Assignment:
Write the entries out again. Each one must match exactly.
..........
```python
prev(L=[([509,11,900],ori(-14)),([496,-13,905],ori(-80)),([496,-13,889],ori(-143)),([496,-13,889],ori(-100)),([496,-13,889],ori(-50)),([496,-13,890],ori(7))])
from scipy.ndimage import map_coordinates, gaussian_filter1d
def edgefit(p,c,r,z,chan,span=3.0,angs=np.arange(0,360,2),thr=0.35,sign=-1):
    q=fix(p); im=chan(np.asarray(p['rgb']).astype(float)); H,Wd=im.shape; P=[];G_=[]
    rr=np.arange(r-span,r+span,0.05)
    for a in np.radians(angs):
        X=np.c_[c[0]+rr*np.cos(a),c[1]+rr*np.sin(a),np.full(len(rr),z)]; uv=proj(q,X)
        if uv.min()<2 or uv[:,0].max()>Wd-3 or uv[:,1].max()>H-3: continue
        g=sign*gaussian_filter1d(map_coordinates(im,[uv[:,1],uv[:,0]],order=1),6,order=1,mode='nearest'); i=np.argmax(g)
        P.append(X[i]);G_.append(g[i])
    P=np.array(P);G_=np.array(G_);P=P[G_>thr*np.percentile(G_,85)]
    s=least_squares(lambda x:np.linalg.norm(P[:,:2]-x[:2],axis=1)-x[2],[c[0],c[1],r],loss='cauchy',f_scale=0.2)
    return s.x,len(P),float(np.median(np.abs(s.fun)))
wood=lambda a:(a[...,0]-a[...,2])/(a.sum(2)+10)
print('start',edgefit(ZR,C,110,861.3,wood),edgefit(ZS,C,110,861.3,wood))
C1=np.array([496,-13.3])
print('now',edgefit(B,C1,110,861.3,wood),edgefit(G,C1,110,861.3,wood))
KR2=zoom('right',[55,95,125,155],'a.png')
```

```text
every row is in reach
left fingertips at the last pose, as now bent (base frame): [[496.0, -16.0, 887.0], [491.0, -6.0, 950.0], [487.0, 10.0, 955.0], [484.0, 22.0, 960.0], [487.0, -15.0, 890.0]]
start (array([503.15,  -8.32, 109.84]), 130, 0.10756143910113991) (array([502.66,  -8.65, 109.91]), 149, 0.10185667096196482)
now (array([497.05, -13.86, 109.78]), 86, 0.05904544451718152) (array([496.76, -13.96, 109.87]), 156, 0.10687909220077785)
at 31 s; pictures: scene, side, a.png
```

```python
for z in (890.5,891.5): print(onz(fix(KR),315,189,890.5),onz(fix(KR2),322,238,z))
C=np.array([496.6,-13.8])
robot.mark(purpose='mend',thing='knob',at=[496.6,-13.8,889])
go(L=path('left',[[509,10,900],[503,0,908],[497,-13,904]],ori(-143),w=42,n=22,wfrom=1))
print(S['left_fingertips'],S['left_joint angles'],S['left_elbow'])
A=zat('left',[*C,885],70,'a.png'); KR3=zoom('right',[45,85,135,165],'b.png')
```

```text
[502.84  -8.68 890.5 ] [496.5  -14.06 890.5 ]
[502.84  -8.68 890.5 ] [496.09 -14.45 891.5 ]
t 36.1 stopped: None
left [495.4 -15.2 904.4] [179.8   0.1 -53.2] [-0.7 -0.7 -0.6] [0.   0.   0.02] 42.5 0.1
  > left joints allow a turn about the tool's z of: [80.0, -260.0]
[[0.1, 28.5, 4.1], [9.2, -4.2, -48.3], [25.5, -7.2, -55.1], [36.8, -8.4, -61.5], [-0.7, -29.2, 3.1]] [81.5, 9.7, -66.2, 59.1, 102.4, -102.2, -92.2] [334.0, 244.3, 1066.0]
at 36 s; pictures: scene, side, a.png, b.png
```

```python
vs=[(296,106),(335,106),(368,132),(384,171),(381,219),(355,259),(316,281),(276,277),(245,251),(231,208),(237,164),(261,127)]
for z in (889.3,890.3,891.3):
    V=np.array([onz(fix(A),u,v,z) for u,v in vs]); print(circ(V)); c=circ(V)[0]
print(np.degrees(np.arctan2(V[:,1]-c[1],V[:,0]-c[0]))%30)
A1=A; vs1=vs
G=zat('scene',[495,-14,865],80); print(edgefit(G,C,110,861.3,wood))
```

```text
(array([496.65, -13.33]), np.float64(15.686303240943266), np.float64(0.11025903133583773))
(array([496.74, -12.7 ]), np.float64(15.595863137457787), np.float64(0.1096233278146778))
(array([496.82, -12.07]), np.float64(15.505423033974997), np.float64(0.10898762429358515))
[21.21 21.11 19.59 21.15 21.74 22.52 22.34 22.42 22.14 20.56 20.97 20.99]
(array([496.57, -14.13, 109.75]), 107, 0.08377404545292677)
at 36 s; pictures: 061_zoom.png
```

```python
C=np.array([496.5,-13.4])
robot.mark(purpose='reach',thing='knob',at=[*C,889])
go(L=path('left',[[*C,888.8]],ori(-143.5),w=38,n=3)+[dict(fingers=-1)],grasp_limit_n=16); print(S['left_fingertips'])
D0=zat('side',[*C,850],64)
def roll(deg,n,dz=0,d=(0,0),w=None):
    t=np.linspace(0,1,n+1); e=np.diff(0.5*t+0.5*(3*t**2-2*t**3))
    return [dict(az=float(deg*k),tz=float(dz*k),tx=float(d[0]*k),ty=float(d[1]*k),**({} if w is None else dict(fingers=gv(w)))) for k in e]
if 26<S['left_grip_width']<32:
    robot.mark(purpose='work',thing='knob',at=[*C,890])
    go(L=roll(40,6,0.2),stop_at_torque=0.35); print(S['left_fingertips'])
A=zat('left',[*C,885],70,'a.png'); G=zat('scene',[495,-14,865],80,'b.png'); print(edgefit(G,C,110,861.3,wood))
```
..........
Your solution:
```python
prev(L=[([509,11,900],ori(-14)),([496,-13,905],ori(-80)),([496,-13,889],ori(-143)),([496,-13,889],ori(-100)),([496,-13,889],ori(-50)),([496,-13,890],ori(7))])
from scipy.ndimage import map_coordinates, gaussian_filter1d
def edgefit(p,c,r,z,chan,span=3.0,angs=np.arange(0,360,2),thr=0.35,sign=-1):
    q=fix(p); im=chan(np.asarray(p['rgb']).astype(float)); H,Wd=im.shape; P=[];G_=[]
    rr=np.arange(r-span,r+span,0.05)
    for a in np.radians(angs):
        X=np.c_[c[0]+rr*np.cos(a),c[1]+rr*np.sin(a),np.full(len(rr),z)]; uv=proj(q,X)
        if uv.min()<2 or uv[:,0].max()>Wd-3 or uv[:,1].max()>H-3: continue
        g=sign*gaussian_filter1d(map_coordinates(im,[uv[:,1],uv[:,0]],order=1),6,order=1,mode='nearest'); i=np.argmax(g)
        P.append(X[i]);G_.append(g[i])
    P=np.array(P);G_=np.array(G_);P=P[G_>thr*np.percentile(G_,85)]
    s=least_squares(lambda x:np.linalg.norm(P[:,:2]-x[:2],axis=1)-x[2],[c[0],c[1],r],loss='cauchy',f_scale=0.2)
    return s.x,len(P),float(np.median(np.abs(s.fun)))
wood=lambda a:(a[...,0]-a[...,2])/(a.sum(2)+10)
print('start',edgefit(ZR,C,110,861.3,wood),edgefit(ZS,C,110,861.3,wood))
C1=np.array([496,-13.3])
print('now',edgefit(B,C1,110,861.3,wood),edgefit(G,C1,110,861.3,wood))
KR2=zoom('right',[55,95,125,155],'a.png')
```

```text
every row is in reach
left fingertips at the last pose, as now bent (base frame): [[496.0, -16.0, 887.0], [491.0, -6.0, 950.0], [487.0, 10.0, 955.0], [484.0, 22.0, 960.0], [487.0, -15.0, 890.0]]
start (array([503.15,  -8.32, 109.84]), 130, 0.10756143910113991) (array([502.66,  -8.65, 109.91]), 149, 0.10185667096196482)
now (array([497.05, -13.86, 109.78]), 86, 0.05904544451718152) (array([496.76, -13.96, 109.87]), 156, 0.10687909220077785)
at 31 s; pictures: scene, side, a.png
```

```python
for z in (890.5,891.5): print(onz(fix(KR),315,189,890.5),onz(fix(KR2),322,238,z))
C=np.array([496.6,-13.8])
robot.mark(purpose='mend',thing='knob',at=[496.6,-13.8,889])
go(L=path('left',[[509,10,900],[503,0,908],[497,-13,904]],ori(-143),w=42,n=22,wfrom=1))
print(S['left_fingertips'],S['left_joint angles'],S['left_elbow'])
A=zat('left',[*C,885],70,'a.png'); KR3=zoom('right',[45,85,135,165],'b.png')
```

```text
[502.84  -8.68 890.5 ] [496.5  -14.06 890.5 ]
[502.84  -8.68 890.5 ] [496.09 -14.45 891.5 ]
t 36.1 stopped: None
left [495.4 -15.2 904.4] [179.8   0.1 -53.2] [-0.7 -0.7 -0.6] [0.   0.   0.02] 42.5 0.1
  > left joints allow a turn about the tool's z of: [80.0, -260.0]
[[0.1, 28.5, 4.1], [9.2, -4.2, -48.3], [25.5, -7.2, -55.1], [36.8, -8.4, -61.5], [-0.7, -29.2, 3.1]] [81.5, 9.7, -66.2, 59.1, 102.4, -102.2, -92.2] [334.0, 244.3, 1066.0]
at 36 s; pictures: scene, side, a.png, b.png
```

```python
vs=[(296,106),(335,106),(368,132),(384,171),(381,219),(355,259),(316,281),(276,277),(245,251),(231,208),(237,164),(261,127)]
for z in (889.3,890.3,891.3):
    V=np.array([onz(fix(A),u,v,z) for u,v in vs]); print(circ(V)); c=circ(V)[0]
print(np.degrees(np.arctan2(V[:,1]-c[1],V[:,0]-c[0]))%30)
A1=A; vs1=vs
G=zat('scene',[495,-14,865],80); print(edgefit(G,C,110,861.3,wood))
```

```text
(array([496.65, -13.33]), np.float64(15.686303240943266), np.float64(0.11025903133583773))
(array([496.74, -12.7 ]), np.float64(15.595863137457787), np.float64(0.1096233278146778))
(array([496.82, -12.07]), np.float64(15.505423033974997), np.float64(0.10898762429358515))
[21.21 21.11 19.59 21.15 21.74 22.52 22.34 22.42 22.14 20.56 20.97 20.99]
(array([496.57, -14.13, 109.75]), 107, 0.08377404545292677)
at 36 s; pictures: 061_zoom.png
```

```python
C=np.array([496.5,-13.4])
robot.mark(purpose='reach',thing='knob',at=[*C,889])
go(L=path('left',[[*C,888.8]],ori(-143.5),w=38,n=3)+[dict(fingers=-1)],grasp_limit_n=16); print(S['left_fingertips'])
D0=zat('side',[*C,850],64)
def roll(deg,n,dz=0,d=(0,0),w=None):
    t=np.linspace(0,1,n+1); e=np.diff(0.5*t+0.5*(3*t**2-2*t**3))
    return [dict(az=float(deg*k),tz=float(dz*k),tx=float(d[0]*k),ty=float(d[1]*k),**({} if w is None else dict(fingers=gv(w)))) for k in e]
if 26<S['left_grip_width']<32:
    robot.mark(purpose='work',thing='knob',at=[*C,890])
    go(L=roll(40,6,0.2),stop_at_torque=0.35); print(S['left_fingertips'])
A=zat('left',[*C,885],70,'a.png'); G=zat('scene',[495,-14,865],80,'b.png'); print(edgefit(G,C,110,861.3,wood))
```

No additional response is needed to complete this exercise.